Deprem ve kentsel dönüşüm gibi arz yönlü unsurlar kira enflasyonunu etkiliyor
Mevsimsel etkilerden arındırılmış veriler, aylık kira enflasyonunda bir süredir yüzde 4 civarında yatay bir seyre işaret ediyordu. Son iki ayda bu eğilimin, yerini daha düşük oranlı artışlara bıraktığını görüyoruz. Yıllıklandırılmış yakın dönem eğilim, yüzde 54 ile mevcut yıllık kira enflasyonunun yaklaşık 15 puan altında bir seyir ima ediyor. Bununla beraber, kira enflasyonunun, deprem ve kentsel dönüşüm gibi konut sektörüne özgü arz yönlü unsurların da etkisiyle, öngördüğümüzden daha yüksek seyrettiğini not etmemiz gerekiyor.
" Eylül ayında, aylık hizmet enflasyonunun okula dönüş etkisi öncülüğünde arttığını gördük. Enflasyon beklentilerinin sektörler genelinde gerilediğini izliyoruz. 2026 yılında KKM bakiyesine ilişkin tebliğlerin yürürlükten kaldırılması planlanıyor. Bu görünüm altında, para politikasında gerekli sıkılığı koruyacak şekilde Temmuz ve Eylül aylarında toplamda 5.5 puanlık bir indirimle politika faizini yüzde 40.5 seviyesine çektik. Sıkı para politikası duruşumuz, dezenflasyon sürecinin devamını sağlayacak.

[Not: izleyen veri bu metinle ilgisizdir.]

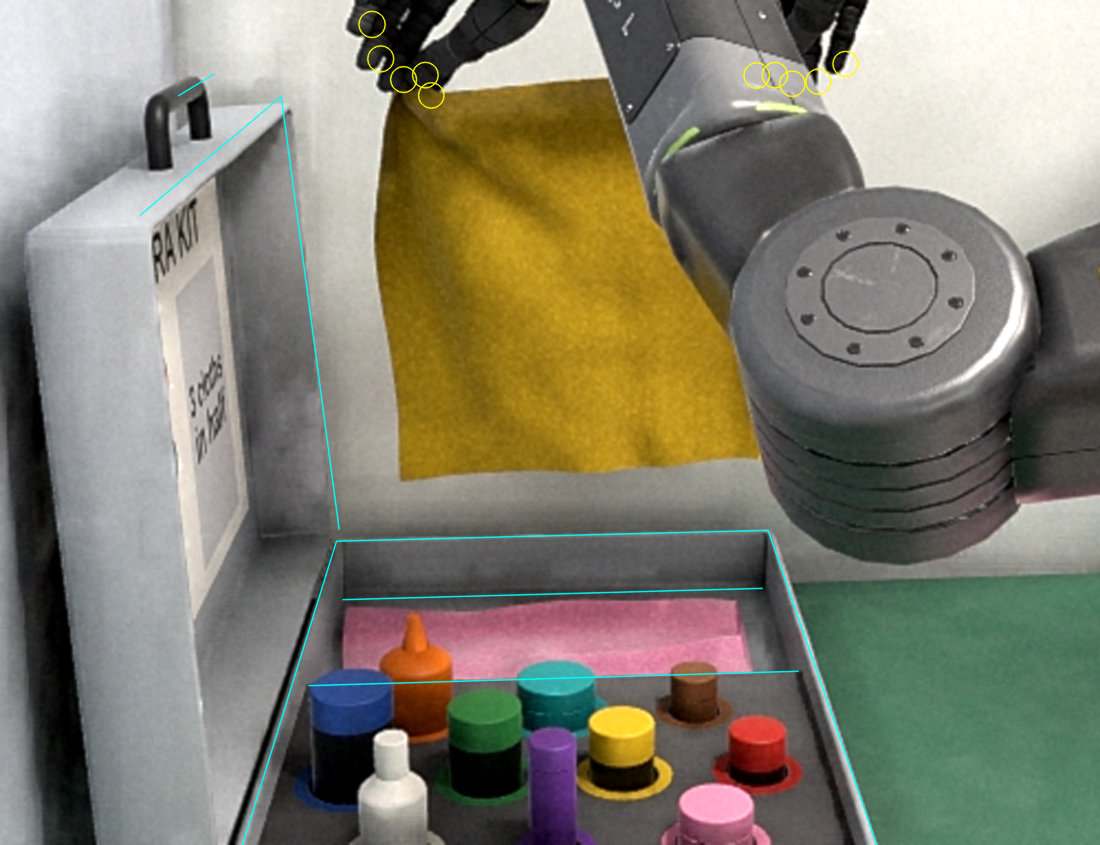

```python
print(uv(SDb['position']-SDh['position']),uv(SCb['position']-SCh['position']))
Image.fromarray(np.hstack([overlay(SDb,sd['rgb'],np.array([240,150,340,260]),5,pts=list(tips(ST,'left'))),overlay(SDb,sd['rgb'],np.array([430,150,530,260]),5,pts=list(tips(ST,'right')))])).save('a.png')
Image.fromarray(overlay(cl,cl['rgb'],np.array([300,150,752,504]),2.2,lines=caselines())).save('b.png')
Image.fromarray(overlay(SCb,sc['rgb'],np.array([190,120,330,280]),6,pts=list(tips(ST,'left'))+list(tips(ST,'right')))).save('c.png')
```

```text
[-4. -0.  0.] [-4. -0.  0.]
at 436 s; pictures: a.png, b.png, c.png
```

Ayrıca, ekonomik birimlerin beklentilerindeki farklılıklar ve olası dalgalanmalara karşı, parasal aktarımı makroihtiyati tedbirlerle desteklediğimizi belirtmekte fayda var. Bunun yanında, likidite koşullarına göre etkili bir likidite yönetimi uygulamaya devam ediyoruz. Sıkı parasal duruşumuz, makroihtiyati tedbirler ve likidite yönetimi ile destekleniyor. Bilindiği gibi, sıkı parasal duruşumuzu desteklemek amacıyla TL mevduat, kredi büyümesi ve likidite yönetimi odaklı makroihtiyati tedbirleri uyguluyoruz.

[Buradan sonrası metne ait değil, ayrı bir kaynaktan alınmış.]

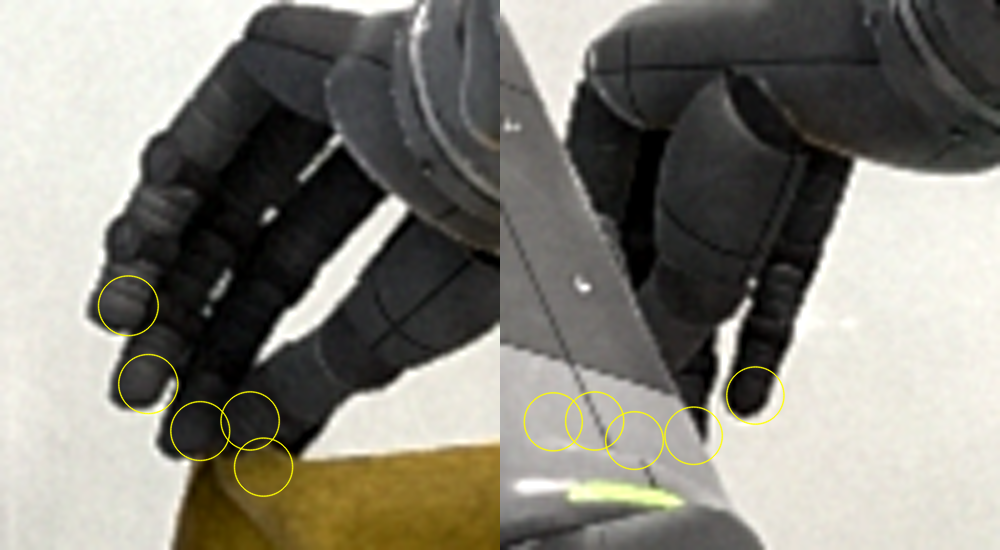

KKM hesaplarının açılışı ve yenilenmesi uygulamasını 23 Ağustos'ta sonlandırdık. 2025 yılının sonuna kadar KKM bakiyesi büyük ölçüde azalacak ve 2026 yılında bu düzenlemelere dair tebliğlerin yürürlükten kaldırılması planlanmakta. Kredi büyümesindeki dalgalanmaları TL ve YP kredi büyüme sınırları ile yönetip, muaf kredi alanlarıyla üretim ve yatırım odaklı sektörleri destekliyoruz. Bunun yanı sıra, aktif likidite yönetimi politikamız ile parasal aktarım mekanizmasını güçlendiriyoruz.

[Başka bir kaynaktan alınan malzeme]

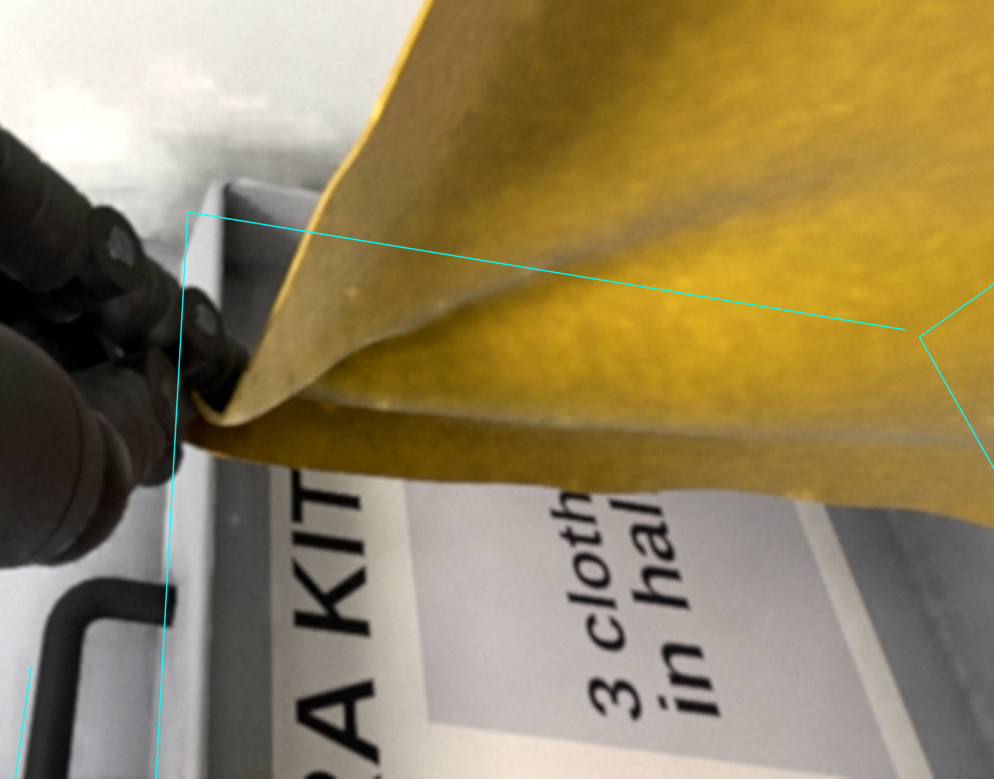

"Kredi kartı gelişmelerinde tüketicilerin nakitle ödeme yönteminden kartla ödemeye geçmesinin de etkisi bulunuyor"
Kredi kartı alanında tüketicilerin nakit ödemeden kartla ödeme yöntemine geçişinin de rolü bulunmakta. Ticari kredilerde ise, yabancı para kredilerindeki aylık büyüme sınırını, parasal aktarım mekanizmasını güçlendirmek ve finansal istikrarı sağlamak adına yüzde 0.5'e indirmiştik. Yabancı para kredi büyümesindeki yavaşlama, TL kredi tercihinin artmasıyla ikame edildi ve kredi kompozisyonunda TL'nin payı yükselmeye başladı.
"Hanehalkı tarafında kredi kartı borcu toplam borcun yarıya yakınını oluşturuyor"
Reel kesim ve hanehalkının borçluluğu, tarihsel ortalamaların oldukça altında seyrediyor. Reel sektörün toplam borçluluğundaki bu düşüşte, firmaların TL borcunun azalması belirleyici oldu. Hanehalkında ise kredi kartı borcu, toplam borcun yarısına yakın bir oranı oluşturuyor. Kredi kartı borcunun içinde faize bırakılan kısmın, 2024 yılından itibaren düşmesi, borcun çoğunluğunun kartlı harcamalardan kaynaklandığını gösteriyor. Düşük seyreden borçluluk, gelecekte bu borçlardan kaynaklı oluşabilecek risklerin yönetilebilir olduğunu ortaya koyuyor.
Brüt rezervler 183 milyar dolara yükseldi
Yurt içi ve yurt dışı yerleşiklerin Türk lirasına duyduğu güvenin artışı, rezervlerimize olumlu yönde yansımakta. Brüt rezervler son dönemde belirgin bir artış göstererek 26 Eylül 2025 itibarıyla 183 milyar dolara ulaştı. Swap hariç net rezerv ise 57 milyar dolar seviyesine yükseldi. Sonuç olarak, 22 Mart 2024 ile 26 Eylül 2025 tarihleri arasında brüt rezervler 59 milyar dolar artmışken, swap hariç net döviz pozisyonumuz 122 milyar dolar iyileşti.